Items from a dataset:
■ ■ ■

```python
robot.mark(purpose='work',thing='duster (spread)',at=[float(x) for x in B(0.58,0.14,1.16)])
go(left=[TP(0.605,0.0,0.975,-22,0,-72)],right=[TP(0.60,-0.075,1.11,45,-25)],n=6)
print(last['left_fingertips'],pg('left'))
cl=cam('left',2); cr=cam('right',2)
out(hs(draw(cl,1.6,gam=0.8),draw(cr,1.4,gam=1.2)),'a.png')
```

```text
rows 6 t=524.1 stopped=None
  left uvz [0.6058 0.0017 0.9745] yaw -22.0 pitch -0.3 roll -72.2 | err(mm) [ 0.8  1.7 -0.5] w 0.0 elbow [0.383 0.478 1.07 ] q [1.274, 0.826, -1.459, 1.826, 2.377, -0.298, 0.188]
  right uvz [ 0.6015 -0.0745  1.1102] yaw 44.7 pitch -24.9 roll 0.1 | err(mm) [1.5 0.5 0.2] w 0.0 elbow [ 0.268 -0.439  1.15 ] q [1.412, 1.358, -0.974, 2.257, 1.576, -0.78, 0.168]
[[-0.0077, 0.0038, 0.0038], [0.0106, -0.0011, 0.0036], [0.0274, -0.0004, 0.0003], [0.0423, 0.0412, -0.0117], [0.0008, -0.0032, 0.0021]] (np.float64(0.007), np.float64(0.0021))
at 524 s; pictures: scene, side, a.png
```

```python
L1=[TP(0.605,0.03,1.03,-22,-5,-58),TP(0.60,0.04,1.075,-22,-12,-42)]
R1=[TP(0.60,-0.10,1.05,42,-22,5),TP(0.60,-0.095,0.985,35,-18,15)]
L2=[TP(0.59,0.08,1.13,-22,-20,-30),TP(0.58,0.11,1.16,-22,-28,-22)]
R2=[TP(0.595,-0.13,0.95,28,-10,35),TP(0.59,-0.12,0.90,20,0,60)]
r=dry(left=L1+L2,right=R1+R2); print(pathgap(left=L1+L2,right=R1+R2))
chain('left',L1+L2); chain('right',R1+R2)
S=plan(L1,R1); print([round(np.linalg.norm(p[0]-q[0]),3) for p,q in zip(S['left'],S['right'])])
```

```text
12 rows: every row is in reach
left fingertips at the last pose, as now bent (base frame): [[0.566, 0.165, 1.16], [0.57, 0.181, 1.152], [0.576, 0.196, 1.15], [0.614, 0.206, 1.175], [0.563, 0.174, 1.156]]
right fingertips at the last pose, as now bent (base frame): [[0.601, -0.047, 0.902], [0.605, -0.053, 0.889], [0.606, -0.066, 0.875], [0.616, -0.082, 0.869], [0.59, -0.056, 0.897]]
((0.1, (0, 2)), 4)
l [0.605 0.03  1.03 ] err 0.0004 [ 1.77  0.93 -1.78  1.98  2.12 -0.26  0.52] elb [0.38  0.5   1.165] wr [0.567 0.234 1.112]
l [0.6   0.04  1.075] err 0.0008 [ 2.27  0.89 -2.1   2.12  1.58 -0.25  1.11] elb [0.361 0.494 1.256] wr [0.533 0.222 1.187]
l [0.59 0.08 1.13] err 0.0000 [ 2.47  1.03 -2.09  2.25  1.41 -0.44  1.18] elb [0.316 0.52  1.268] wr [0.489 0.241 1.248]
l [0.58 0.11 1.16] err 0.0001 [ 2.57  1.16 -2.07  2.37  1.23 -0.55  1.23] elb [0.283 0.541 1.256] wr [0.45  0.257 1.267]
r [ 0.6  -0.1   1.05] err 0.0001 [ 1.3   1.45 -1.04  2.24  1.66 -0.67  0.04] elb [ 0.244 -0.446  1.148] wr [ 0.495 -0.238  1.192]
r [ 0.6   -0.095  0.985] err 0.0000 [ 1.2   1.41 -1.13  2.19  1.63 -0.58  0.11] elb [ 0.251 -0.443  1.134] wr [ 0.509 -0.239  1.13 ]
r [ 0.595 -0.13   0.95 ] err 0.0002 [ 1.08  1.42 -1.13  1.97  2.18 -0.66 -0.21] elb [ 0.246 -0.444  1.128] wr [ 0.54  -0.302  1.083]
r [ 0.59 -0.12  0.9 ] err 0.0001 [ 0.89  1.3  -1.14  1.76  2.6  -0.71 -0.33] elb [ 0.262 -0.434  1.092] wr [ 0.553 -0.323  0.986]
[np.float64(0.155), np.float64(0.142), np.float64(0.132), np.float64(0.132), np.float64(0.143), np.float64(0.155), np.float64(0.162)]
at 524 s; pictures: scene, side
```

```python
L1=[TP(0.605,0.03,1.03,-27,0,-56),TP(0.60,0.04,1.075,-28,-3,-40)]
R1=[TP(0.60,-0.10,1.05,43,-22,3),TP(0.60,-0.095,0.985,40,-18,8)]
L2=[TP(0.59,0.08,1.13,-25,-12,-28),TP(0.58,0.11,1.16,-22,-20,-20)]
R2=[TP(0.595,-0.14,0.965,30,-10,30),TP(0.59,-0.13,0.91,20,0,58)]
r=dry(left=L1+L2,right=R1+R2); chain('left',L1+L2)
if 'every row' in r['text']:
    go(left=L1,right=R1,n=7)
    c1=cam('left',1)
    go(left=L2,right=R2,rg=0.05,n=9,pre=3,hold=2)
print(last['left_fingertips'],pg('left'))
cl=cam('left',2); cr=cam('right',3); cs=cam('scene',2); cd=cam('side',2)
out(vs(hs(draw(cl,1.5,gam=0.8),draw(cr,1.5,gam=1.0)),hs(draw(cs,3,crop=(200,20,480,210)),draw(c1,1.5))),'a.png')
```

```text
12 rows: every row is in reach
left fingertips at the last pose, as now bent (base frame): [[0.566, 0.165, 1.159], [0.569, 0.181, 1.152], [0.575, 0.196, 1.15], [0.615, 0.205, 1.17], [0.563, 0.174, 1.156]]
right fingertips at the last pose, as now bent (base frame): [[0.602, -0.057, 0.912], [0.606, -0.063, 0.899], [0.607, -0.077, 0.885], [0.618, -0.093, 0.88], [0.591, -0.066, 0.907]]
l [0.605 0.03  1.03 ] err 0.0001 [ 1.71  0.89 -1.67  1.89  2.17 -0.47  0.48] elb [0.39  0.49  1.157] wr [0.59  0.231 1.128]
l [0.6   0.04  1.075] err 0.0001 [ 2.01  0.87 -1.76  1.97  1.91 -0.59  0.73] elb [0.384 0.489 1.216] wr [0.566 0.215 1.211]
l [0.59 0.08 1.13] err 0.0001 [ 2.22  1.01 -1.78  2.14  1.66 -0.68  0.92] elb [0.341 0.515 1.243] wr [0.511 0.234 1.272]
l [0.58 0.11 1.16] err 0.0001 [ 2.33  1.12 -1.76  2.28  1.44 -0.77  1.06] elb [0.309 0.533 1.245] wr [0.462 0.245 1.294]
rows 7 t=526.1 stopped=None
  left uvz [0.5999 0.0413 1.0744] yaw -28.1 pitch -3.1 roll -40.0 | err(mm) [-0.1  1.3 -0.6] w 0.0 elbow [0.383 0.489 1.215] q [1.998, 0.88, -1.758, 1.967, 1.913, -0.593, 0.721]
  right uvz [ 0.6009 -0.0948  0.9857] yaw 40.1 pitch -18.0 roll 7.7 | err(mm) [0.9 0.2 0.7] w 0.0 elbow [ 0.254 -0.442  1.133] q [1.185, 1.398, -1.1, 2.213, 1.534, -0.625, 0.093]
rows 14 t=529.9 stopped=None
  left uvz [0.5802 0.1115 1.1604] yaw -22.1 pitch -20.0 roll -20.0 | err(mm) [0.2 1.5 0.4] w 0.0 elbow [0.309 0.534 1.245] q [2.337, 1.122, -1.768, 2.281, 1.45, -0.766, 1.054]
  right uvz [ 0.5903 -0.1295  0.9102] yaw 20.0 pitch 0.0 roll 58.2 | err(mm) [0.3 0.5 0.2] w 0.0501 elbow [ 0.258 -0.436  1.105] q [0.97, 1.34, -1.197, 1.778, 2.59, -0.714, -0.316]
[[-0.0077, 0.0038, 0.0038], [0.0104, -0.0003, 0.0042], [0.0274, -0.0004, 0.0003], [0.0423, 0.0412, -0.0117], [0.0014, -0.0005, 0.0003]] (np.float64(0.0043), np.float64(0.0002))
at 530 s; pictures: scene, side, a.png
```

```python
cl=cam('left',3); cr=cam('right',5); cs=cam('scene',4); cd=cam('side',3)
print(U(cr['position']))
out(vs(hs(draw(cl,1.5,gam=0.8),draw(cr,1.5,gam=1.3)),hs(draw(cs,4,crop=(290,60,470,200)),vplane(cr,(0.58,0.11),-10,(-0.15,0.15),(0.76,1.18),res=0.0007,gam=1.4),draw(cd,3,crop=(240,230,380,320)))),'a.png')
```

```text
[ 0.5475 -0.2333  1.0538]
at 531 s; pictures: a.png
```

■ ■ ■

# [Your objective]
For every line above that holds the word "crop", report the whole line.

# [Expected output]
out(vs(hs(draw(cl,1.5,gam=0.8),draw(cr,1.5,gam=1.0)),hs(draw(cs,3,crop=(200,20,480,210)),draw(c1,1.5))),'a.png')
out(vs(hs(draw(cl,1.5,gam=0.8),draw(cr,1.5,gam=1.3)),hs(draw(cs,4,crop=(290,60,470,200)),vplane(cr,(0.58,0.11),-10,(-0.15,0.15),(0.76,1.18),res=0.0007,gam=1.4),draw(cd,3,crop=(240,230,380,320)))),'a.png')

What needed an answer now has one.